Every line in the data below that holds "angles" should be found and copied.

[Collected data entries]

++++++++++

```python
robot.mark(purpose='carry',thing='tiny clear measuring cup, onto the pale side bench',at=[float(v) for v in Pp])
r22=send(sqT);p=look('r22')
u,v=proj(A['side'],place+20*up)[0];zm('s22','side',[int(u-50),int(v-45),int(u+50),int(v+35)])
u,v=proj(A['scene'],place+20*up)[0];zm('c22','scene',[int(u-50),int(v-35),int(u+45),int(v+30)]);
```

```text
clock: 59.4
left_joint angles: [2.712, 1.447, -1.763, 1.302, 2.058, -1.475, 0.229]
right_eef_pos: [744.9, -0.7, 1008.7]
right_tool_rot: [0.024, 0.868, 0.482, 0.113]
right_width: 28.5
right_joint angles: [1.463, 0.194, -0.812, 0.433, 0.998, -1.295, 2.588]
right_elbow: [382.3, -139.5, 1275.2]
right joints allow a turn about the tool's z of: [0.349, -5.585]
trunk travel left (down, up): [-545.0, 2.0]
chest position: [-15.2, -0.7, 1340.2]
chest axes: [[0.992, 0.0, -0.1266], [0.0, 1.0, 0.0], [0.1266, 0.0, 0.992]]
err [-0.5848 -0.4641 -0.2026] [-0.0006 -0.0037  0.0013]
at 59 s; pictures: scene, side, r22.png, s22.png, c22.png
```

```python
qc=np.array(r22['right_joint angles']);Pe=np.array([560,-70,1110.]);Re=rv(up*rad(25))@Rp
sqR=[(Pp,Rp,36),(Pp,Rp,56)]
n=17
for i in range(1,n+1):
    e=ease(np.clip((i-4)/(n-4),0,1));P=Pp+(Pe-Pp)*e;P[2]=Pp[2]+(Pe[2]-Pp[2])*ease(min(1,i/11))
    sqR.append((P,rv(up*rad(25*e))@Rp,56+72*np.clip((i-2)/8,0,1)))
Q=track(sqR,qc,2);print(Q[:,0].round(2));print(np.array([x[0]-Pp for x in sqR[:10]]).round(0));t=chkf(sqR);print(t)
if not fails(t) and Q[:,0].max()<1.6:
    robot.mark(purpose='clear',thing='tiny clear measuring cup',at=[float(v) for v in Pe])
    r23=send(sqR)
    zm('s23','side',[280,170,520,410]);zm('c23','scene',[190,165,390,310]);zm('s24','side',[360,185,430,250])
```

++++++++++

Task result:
left_joint angles: [2.712, 1.447, -1.763, 1.302, 2.058, -1.475, 0.229]
right_joint angles: [1.463, 0.194, -0.812, 0.433, 0.998, -1.295, 2.588]
qc=np.array(r22['right_joint angles']);Pe=np.array([560,-70,1110.]);Re=rv(up*rad(25))@Rp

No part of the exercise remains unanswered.